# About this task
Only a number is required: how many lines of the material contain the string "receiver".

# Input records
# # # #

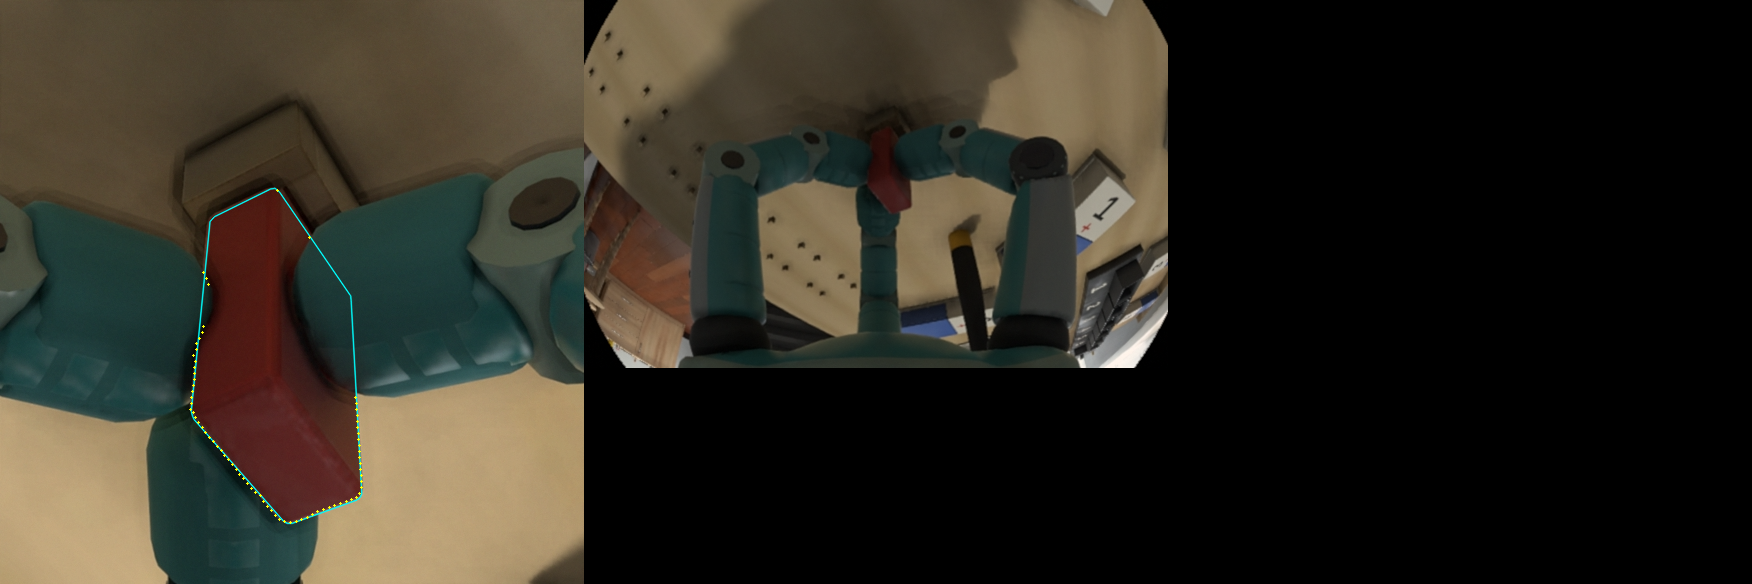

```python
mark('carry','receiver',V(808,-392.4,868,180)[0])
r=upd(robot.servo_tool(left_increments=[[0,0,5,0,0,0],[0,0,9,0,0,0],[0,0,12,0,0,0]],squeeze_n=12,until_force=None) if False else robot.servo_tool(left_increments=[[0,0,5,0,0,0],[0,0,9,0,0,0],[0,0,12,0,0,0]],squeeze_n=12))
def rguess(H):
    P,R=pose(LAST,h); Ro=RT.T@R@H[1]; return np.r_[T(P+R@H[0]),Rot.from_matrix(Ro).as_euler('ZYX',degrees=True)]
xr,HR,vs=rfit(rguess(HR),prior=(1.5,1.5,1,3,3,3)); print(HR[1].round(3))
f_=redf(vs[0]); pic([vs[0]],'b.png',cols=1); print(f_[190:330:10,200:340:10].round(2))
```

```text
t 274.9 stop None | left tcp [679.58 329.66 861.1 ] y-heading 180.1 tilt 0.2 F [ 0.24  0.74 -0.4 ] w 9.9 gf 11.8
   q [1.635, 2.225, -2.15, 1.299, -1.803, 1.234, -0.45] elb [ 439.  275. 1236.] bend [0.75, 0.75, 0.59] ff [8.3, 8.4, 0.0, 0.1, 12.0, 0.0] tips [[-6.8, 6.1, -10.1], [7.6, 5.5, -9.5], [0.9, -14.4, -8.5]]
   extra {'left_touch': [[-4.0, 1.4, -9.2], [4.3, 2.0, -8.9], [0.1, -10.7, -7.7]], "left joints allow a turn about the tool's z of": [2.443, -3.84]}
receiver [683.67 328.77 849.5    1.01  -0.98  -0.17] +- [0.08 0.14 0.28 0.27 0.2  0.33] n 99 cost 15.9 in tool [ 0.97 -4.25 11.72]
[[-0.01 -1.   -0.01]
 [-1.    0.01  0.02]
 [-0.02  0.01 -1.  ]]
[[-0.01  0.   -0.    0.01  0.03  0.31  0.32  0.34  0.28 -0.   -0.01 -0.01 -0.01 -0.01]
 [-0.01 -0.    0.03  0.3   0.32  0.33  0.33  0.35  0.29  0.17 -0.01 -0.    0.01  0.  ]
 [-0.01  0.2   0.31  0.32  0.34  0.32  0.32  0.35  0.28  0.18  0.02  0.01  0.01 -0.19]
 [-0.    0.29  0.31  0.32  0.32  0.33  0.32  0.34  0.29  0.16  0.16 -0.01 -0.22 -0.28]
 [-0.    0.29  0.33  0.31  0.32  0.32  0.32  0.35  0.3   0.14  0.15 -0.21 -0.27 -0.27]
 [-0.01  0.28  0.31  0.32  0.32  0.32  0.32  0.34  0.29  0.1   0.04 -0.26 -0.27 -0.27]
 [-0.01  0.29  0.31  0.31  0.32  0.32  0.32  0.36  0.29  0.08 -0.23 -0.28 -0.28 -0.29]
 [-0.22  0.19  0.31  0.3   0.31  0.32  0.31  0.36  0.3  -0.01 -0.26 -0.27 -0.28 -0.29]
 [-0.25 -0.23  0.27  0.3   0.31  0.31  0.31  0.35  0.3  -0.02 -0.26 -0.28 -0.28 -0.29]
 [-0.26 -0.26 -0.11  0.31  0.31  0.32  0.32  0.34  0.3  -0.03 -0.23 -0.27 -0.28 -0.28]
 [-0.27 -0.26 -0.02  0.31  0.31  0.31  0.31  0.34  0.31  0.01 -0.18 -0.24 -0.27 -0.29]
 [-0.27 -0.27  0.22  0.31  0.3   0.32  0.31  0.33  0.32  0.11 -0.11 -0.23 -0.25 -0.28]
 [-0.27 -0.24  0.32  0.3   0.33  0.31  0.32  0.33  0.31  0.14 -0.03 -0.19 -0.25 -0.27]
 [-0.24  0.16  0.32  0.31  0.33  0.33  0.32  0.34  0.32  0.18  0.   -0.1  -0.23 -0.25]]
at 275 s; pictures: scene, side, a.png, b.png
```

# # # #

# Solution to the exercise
2